What happens if corporations, in order to achieve their agenda of profit and dominance, take on the cultural agenda of the far right in order to please Republicans? Until now only Rupert Murdoch's Fox empire has openly taken sides in our culture wars. If this becomes standard corporate practice ("the price of doing business," as they say) our atmosphere could resemble Germany's in the early 1930s, when, one by one, the major cultural venues gradually kowtowed to the Nazi Party, allowing no other visions to reach mass circulation.

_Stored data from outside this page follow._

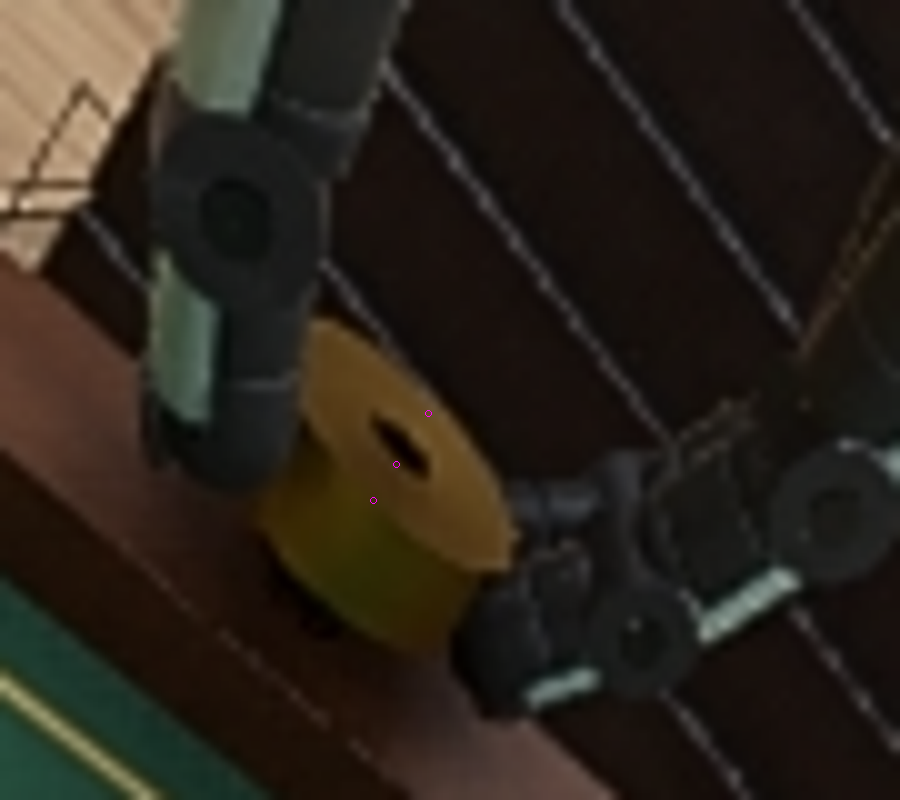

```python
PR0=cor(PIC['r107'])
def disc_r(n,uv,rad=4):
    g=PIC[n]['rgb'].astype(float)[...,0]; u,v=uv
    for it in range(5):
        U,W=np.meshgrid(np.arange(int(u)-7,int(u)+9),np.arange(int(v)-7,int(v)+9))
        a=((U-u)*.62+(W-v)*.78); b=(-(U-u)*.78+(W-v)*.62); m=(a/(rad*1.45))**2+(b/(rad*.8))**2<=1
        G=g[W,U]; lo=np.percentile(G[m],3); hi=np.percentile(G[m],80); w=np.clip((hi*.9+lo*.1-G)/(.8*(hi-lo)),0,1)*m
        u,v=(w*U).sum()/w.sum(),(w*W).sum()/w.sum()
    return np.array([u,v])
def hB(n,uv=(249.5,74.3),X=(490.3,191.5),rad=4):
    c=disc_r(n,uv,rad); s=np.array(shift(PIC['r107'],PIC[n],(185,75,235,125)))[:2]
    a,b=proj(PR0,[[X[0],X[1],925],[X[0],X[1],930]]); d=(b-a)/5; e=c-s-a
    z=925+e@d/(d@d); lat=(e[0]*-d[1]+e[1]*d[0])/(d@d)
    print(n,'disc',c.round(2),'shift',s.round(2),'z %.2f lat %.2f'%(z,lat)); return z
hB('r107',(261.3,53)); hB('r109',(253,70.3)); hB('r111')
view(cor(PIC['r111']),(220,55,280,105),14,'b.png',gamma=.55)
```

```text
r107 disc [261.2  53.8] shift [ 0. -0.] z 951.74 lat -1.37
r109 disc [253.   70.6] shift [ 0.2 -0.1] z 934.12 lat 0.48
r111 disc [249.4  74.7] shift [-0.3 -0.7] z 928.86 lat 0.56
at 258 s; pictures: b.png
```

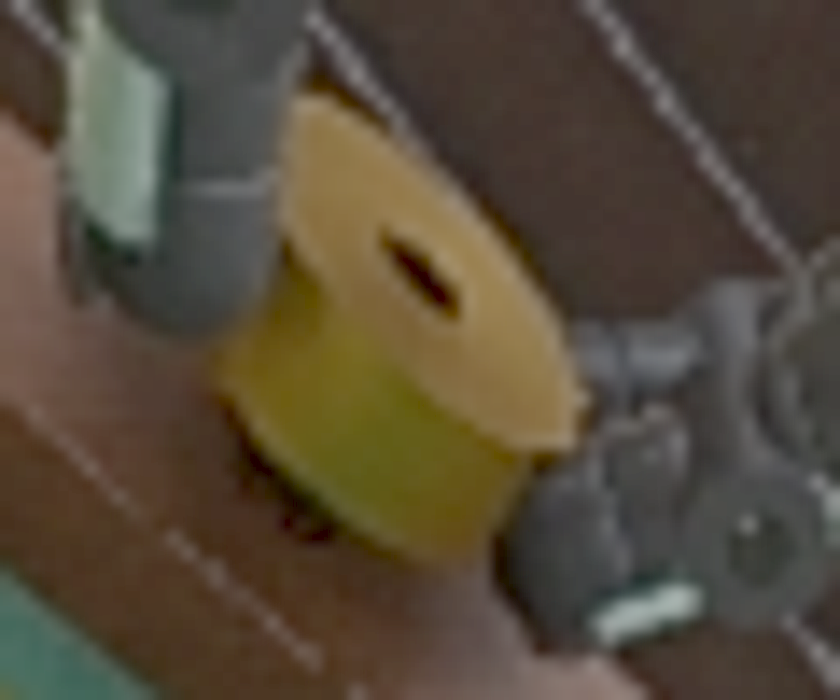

Then think of the far right's cultural agenda: a fundamentalist Christian state; the rights of women, gays, and nonwhites severely curtailed and controlled; creationism taught as fact in public schools; history, science, and art subject to ideological whims. What if that also becomes the corporate agenda? Most people in America, after all, work directly or indirectly for corporations that demand economic obedience; what happens if they begin also to demand right-wing ideological purity, in order to curry favor with the dominant party?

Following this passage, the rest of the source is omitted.